Societe Generale Description of the share buyback programme 2020
DESCRIPTION OF THE SHARE BUYBACK PROGRAMME
SUBJECT TO THE AUTORISATION OF THE COMBINED GENERAL MEETING
DATED 19 MAY 2020
13 May 2019
This description is drawn up in accordance with the provisions of Articles 241-1 and 241-2 I of the General Regulation of the French Financial Markets Authority (Autorité des marchés financiers).
1. Date of the General Meeting called to authorise the share buyback programme
The authorisation for the Company to buy its own shares will be proposed to the combined General Meeting dated 19 May 2020.
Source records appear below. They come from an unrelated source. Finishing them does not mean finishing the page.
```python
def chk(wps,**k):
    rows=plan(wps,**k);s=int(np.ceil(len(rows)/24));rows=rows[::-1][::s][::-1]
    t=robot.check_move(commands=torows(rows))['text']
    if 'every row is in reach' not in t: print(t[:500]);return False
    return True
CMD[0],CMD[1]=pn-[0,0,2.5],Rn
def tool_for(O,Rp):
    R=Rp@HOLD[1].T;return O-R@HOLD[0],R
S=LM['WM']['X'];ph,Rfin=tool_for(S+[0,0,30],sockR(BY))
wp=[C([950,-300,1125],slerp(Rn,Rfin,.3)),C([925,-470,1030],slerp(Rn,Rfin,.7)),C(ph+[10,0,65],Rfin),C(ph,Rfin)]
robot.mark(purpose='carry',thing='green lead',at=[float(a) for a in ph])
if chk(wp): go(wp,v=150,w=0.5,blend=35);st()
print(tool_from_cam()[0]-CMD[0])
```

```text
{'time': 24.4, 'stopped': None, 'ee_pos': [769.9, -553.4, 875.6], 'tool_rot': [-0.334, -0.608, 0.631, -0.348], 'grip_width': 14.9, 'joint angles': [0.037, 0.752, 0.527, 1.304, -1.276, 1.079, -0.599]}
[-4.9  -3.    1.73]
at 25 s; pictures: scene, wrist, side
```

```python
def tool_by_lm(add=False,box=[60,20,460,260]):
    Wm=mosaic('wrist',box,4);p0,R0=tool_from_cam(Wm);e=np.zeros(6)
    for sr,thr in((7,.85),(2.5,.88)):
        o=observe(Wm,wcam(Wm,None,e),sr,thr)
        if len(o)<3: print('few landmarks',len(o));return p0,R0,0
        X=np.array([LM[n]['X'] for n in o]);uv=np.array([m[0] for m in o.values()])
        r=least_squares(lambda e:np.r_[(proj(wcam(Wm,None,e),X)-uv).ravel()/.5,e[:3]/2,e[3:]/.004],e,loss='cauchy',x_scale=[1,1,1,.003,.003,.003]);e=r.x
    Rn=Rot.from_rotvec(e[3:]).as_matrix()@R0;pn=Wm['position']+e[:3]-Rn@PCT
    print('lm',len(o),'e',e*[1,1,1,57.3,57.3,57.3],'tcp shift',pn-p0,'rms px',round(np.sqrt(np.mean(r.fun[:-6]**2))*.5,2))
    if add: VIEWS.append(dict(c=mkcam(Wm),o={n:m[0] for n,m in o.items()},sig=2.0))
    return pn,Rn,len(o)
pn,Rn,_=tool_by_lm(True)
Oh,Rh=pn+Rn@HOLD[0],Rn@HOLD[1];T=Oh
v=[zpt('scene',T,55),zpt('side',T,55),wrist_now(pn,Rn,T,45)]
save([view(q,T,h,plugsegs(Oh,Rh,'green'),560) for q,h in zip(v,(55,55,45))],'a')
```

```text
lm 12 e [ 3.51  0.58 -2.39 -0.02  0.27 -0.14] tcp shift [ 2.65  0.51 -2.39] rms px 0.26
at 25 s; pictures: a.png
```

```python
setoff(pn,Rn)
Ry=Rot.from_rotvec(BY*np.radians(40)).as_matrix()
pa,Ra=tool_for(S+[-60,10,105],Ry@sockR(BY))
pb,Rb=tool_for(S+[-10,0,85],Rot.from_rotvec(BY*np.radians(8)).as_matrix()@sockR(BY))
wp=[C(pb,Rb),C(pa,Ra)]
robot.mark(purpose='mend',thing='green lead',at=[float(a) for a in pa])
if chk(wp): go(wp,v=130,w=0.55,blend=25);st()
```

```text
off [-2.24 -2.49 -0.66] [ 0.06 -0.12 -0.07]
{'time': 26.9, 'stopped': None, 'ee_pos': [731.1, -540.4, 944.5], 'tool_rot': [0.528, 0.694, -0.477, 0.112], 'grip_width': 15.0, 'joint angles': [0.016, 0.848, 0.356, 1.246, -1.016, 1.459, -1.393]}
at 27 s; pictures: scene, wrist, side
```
2. Breakdown by objectives of the securities held
As at 11 May 2020, the allocation of the shares held directly is as follows:
|Allocation to employees and company officers||2,238,415|
|Exercise of rights attached to securities||0|
3. Purposes of the share buyback programme
Societe Generale contemplates renewing its authorisation to buy its own shares so it can:
- grant, cover and honour any free shares allocation plan, employee savings plan and any form of allocation for the benefit of employees and executive officers of the Company or affiliated
companies under the conditions defined by the applicable legal and regulatory provisions;
- cancel them, in accordance with the terms of the authorisation of the combined General Meeting in its 26th resolution;
- deliver shares upon the exercise of rights attached to securities giving access to the Company’s share capital;
- hold and subsequently deliver shares as payment or exchange as part of Group’s external growth transactions;
- allow an investment services provider to trade in the Company’s shares as part of a liquidity agreement compliant with the regulations of the French Financial Markets Authority (Autorité des Marchés Financiers).
4. Maximum amount allocated to the share buyback programme, maximum number and characteristics of the securities, maximum purchase price
The resolution proposed to the General Meeting provides that Societe Generale could purchase its ordinary shares for an amount of up to 5% of the share capital at the completion date of these purchases, within the legal limit of an amount of shares held representing 10% of the share capital after these buybacks.